We are off to a strong start to the November sales with the Christie’s Impressionist-Modernist sale on Monday generating a $479.3 million turnover with 88% of the lots finding happy homes. The prize fish of the auction, a late Van Gogh, Laborer dans un Champ sold for $81,312,500 million surpassing its estimate by 31.3 million. Honourable mentions in the Modernist category go to Fernand Leger’s Contraste de Formes at $62 million, and a lovely Rene Magritte of the L’empire des Lumieres series sold for $20,562,500 million.

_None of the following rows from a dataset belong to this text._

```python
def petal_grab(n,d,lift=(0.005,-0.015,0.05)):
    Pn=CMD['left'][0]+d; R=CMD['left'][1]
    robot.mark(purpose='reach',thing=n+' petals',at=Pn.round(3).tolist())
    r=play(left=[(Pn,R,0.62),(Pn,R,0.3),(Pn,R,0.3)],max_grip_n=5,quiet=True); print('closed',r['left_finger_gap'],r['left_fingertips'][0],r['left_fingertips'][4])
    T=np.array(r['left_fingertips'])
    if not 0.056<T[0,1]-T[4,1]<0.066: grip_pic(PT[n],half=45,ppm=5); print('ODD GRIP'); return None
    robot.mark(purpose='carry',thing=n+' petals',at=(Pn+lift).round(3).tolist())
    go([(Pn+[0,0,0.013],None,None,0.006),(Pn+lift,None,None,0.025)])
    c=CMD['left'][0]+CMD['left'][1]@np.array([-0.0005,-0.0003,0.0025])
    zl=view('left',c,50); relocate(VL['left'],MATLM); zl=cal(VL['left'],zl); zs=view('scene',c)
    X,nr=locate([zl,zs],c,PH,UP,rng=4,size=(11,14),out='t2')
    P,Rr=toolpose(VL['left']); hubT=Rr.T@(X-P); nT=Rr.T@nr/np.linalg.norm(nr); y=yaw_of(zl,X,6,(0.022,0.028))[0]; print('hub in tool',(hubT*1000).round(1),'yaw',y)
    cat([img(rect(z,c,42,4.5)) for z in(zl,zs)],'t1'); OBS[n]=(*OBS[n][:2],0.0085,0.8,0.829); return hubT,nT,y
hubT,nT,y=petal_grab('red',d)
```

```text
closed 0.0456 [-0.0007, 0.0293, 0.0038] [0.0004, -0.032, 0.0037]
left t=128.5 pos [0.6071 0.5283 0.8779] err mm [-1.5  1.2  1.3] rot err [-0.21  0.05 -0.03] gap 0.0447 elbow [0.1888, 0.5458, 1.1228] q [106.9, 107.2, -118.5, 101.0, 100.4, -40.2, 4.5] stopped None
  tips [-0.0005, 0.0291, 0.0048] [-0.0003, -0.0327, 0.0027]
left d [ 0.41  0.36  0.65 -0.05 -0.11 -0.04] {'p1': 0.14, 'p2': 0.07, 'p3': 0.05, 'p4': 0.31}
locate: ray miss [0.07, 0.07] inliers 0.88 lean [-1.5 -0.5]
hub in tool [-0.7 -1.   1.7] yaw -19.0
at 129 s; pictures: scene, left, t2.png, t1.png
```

Next on our agenda, we take in the offerings on the previews floor for the contemporary evening sale, wondering who will make bigger splashes with a Da Vinci thrown in the mix? As much as we are rooting for a reaffirmation of the renaissance master and that glorious rock crystal orb in Salvator Mundi, we are also hedging that we can expect big splashes from Andy Warhol’s Sixty Last Suppers and Twombly’s Untitled from his Bacchus series. The record prices for Warhol and Twombly are $105 million for Silver Car Crash (double disaster) and $70 million for Untitled (New York City), respectively. We yawned passed the $35 million estimate on Rothko’s Saffron, preferring that particular colour in our food, to cast a cool eye over Kerry James Marshall’s Still Life with Wedding Portraits. We’ve spotted Marshall from London to Miami in recent years, so we will be keeping an eye on that $1,500,000 estimate tomorrow, as well as on Lee Krasner’s Shattered Light at $2,500,000, and Currin’s Gold Nude. But the piece that has most stolen our heart is a room filled with mylar fish by Philippe Parreno, at an approachable estimate of $350,000.